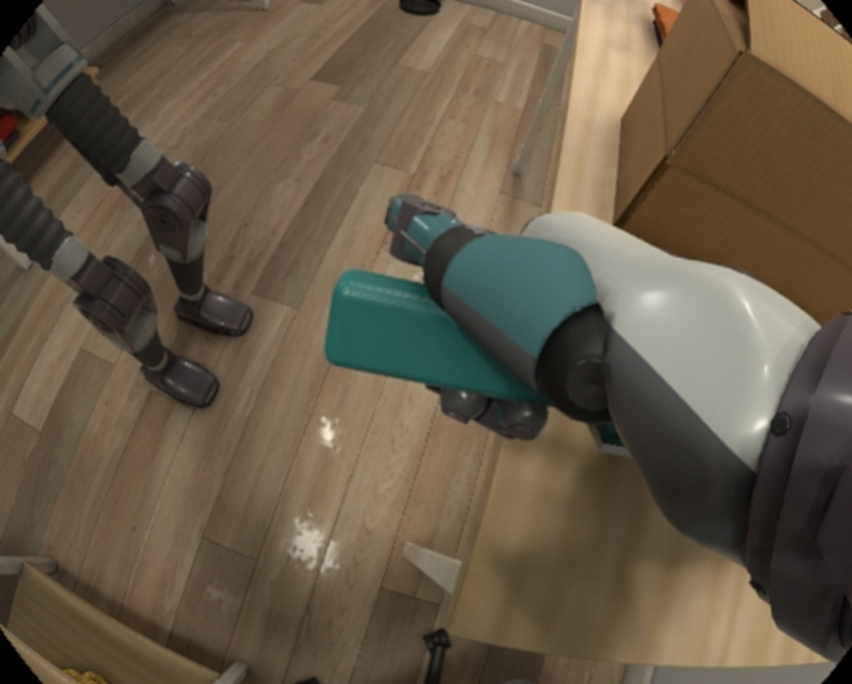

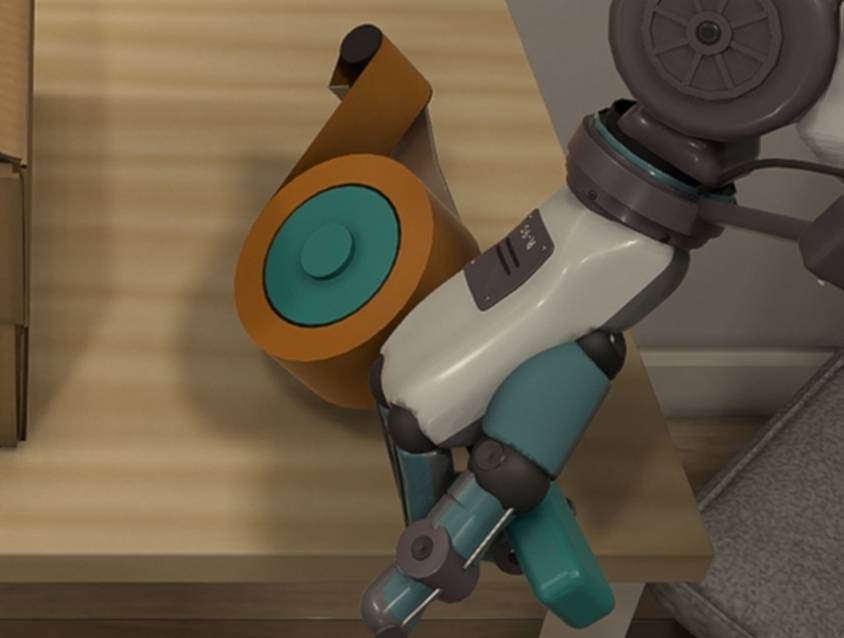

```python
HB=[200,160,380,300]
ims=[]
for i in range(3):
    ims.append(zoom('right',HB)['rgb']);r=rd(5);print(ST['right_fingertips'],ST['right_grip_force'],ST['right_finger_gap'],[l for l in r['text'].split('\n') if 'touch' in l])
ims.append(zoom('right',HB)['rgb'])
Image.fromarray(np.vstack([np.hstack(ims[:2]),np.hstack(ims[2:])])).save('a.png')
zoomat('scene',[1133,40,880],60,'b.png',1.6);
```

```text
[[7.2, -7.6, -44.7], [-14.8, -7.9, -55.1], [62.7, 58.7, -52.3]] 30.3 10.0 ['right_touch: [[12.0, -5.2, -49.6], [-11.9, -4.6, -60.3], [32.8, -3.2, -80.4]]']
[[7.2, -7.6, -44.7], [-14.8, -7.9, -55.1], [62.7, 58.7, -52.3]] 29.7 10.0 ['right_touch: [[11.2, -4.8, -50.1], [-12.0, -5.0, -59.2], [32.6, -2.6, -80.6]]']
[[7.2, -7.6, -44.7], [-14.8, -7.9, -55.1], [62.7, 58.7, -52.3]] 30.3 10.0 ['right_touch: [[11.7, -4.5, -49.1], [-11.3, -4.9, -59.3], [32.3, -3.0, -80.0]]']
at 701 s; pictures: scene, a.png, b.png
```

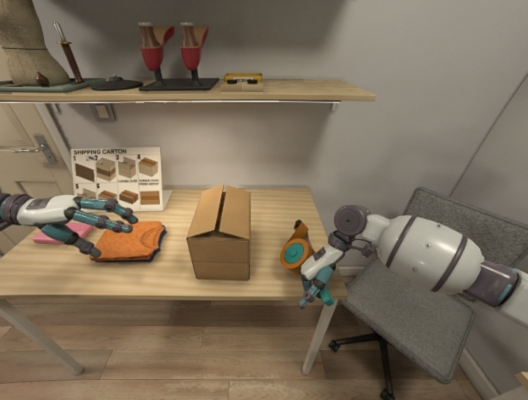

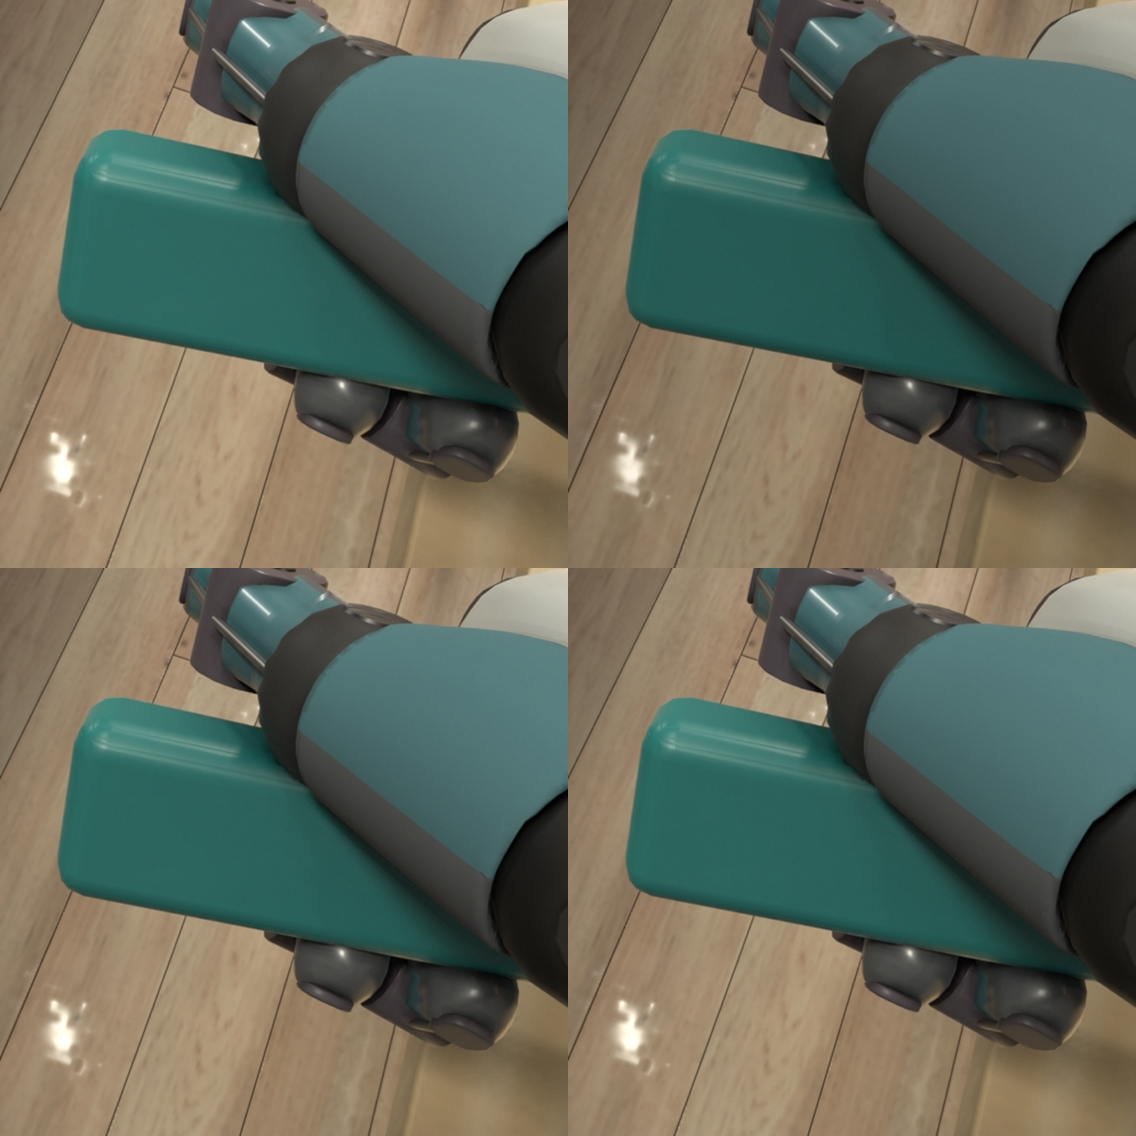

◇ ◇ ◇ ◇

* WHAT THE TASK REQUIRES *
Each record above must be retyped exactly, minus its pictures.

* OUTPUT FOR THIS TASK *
```python
HB=[200,160,380,300]
ims=[]
for i in range(3):
    ims.append(zoom('right',HB)['rgb']);r=rd(5);print(ST['right_fingertips'],ST['right_grip_force'],ST['right_finger_gap'],[l for l in r['text'].split('\n') if 'touch' in l])
ims.append(zoom('right',HB)['rgb'])
Image.fromarray(np.vstack([np.hstack(ims[:2]),np.hstack(ims[2:])])).save('a.png')
zoomat('scene',[1133,40,880],60,'b.png',1.6);
```

```text
[[7.2, -7.6, -44.7], [-14.8, -7.9, -55.1], [62.7, 58.7, -52.3]] 30.3 10.0 ['right_touch: [[12.0, -5.2, -49.6], [-11.9, -4.6, -60.3], [32.8, -3.2, -80.4]]']
[[7.2, -7.6, -44.7], [-14.8, -7.9, -55.1], [62.7, 58.7, -52.3]] 29.7 10.0 ['right_touch: [[11.2, -4.8, -50.1], [-12.0, -5.0, -59.2], [32.6, -2.6, -80.6]]']
[[7.2, -7.6, -44.7], [-14.8, -7.9, -55.1], [62.7, 58.7, -52.3]] 30.3 10.0 ['right_touch: [[11.7, -4.5, -49.1], [-11.3, -4.9, -59.3], [32.3, -3.0, -80.0]]']
at 701 s; pictures: scene, a.png, b.png
```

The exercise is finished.